计算了GH536高温合金选区激光熔化(SLM)过程中熔池区域的温度场变化和凝固后残余应力分布。计算采用复合Gauss热源研究激光光学穿透深度的影响规律,通过研究材料属性随温度的变化关系实现粉层、熔池及固态金属的转化。实验结果表明,Gauss热源模型能够较好地模拟SLM过程中的温度场分布以及凝固后的残余应力。模拟结果显示,随着激光功率的增大,熔池宽度、深度和长度均相应增大,凝固速率减小;随着扫描速率增大,熔池宽度和深度减小,长度不变,凝固速率增大。计算结果表明,单层选区激光熔化的零件表面存在较大的拉应力,随着深度增大,拉应力迅速减小转为压应力。
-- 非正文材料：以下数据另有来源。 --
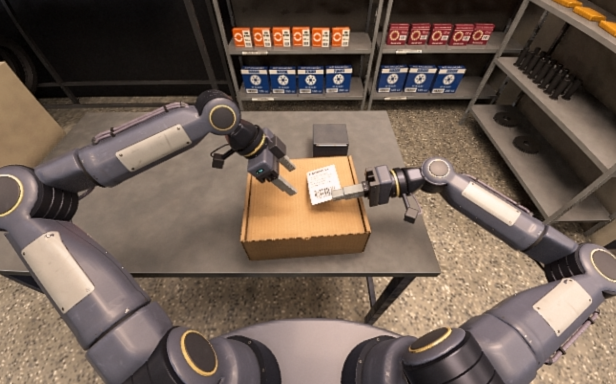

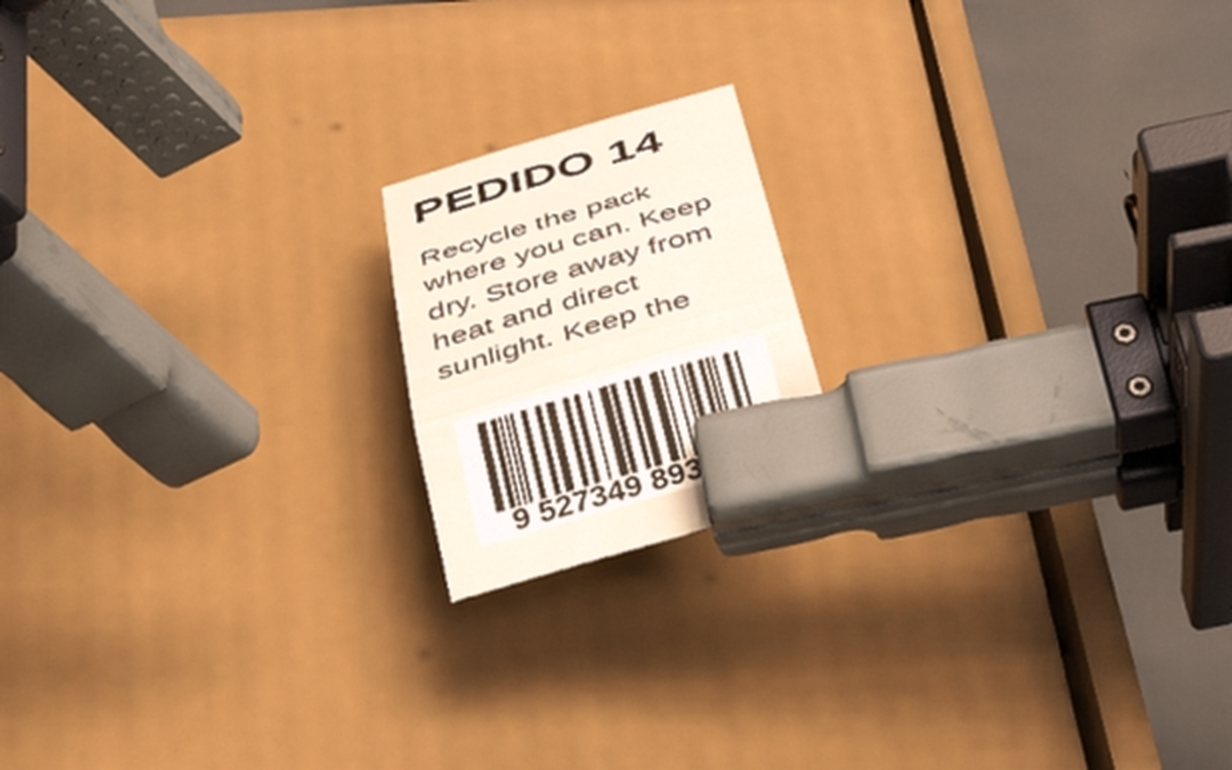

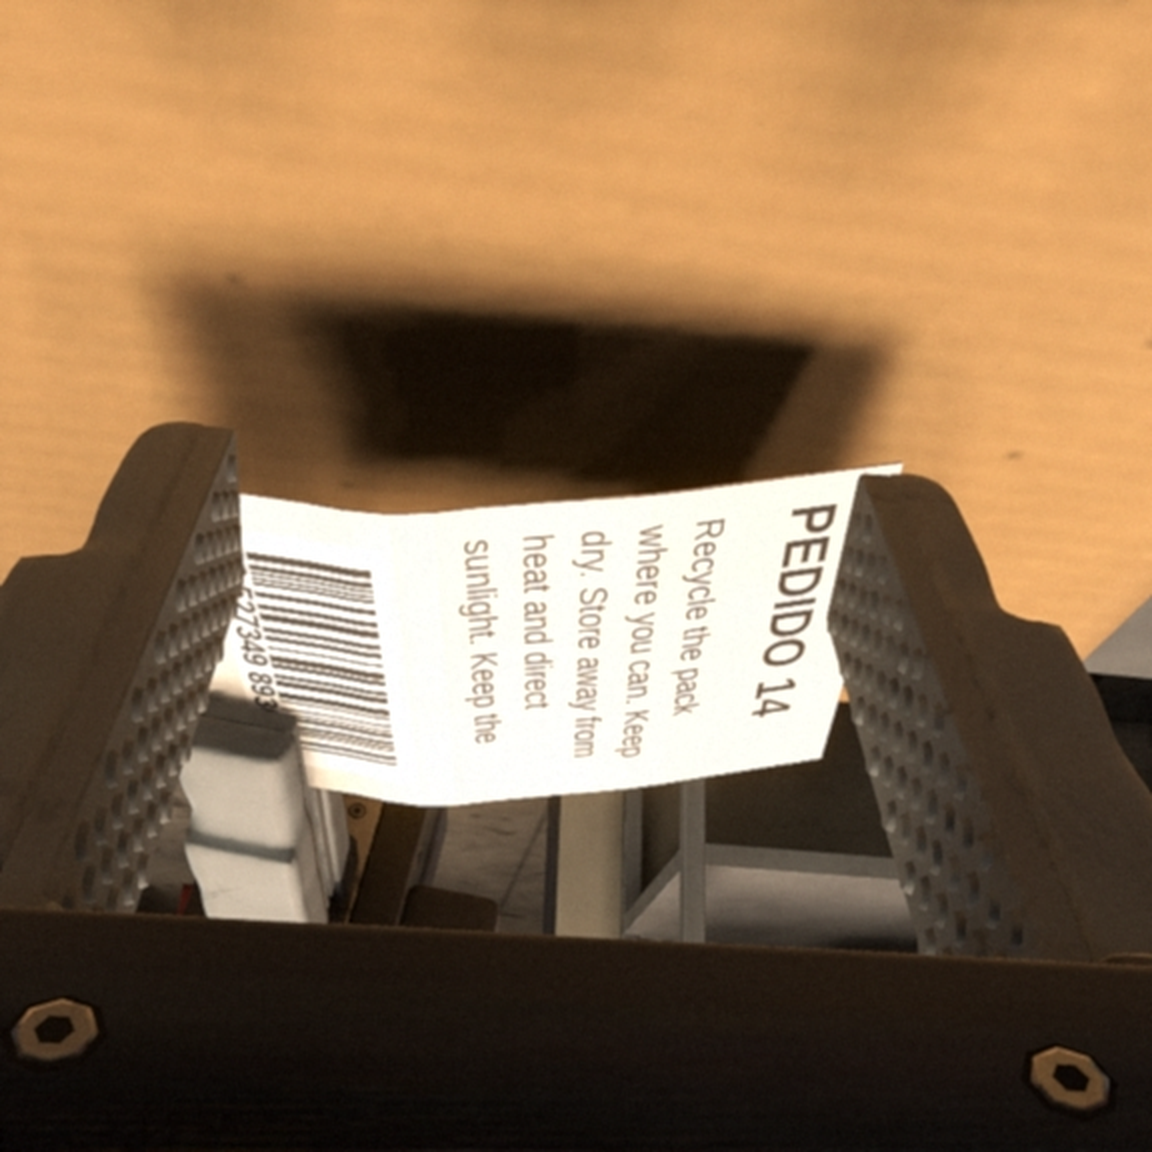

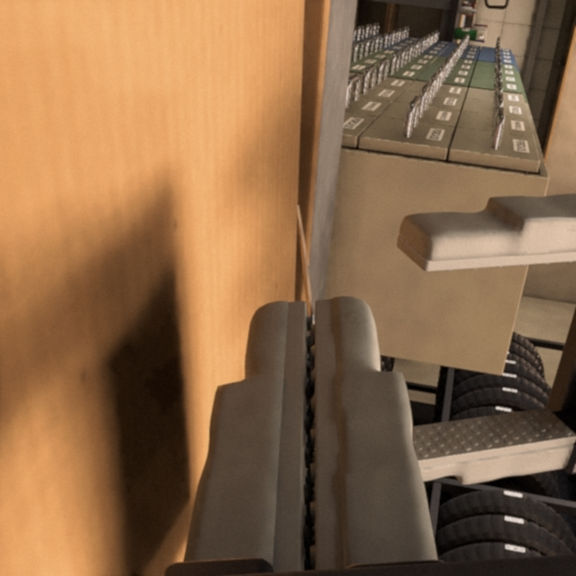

关键词 ： GH536高温合金, 选区激光熔化, 残余应力, 有限元模拟

Abstract：

In the aerospace industry, due to the increasing hardness and tensile strength of nickel-based superalloys, the traditional manufacturing methods are difficult to produce, which limits the freedom of part design and process. Selective laser melting (SLM) has great potential in this field with its additive manufacturing concept and full melting during the process. Although the dense part can be easily obtained in SLM, the residual stresses and micro-cracks in the machining process still affect the dimensional accuracy and reliability of the parts. In SLM process, rapid and complex changes of temperature and stress are observed in the vicinity of the molten pool. Understanding these changes will help to improve the quality of the process. In this work, a finite element model (FEM) is established to calculate the temperature and residual stress distribution near the weld pool during the SLM of Hastelloy X superalloy, The model uses a composite Gauss heat source to consider the influence of optical penetration depth, and implements the transformation of powder, molten pool and solid metal by changing the material properties with temperature. Comparison with the test results shows that the model can simulate the distribution of temperature field and the residual stress in SLM process well. The simulation results show that with the increase of laser power, the width, length and depth of melting pool were enlarged, the cooling rate decreases; with the increase of the scanning speed, the width and depth of melting pool decreases, the length remained unchanged, the cooling rate increase. After cooling, there is a large tensile stress on the surface of the model. As the depth increases, the tensile stress decreases rapidly and eventually becomes compressive stress.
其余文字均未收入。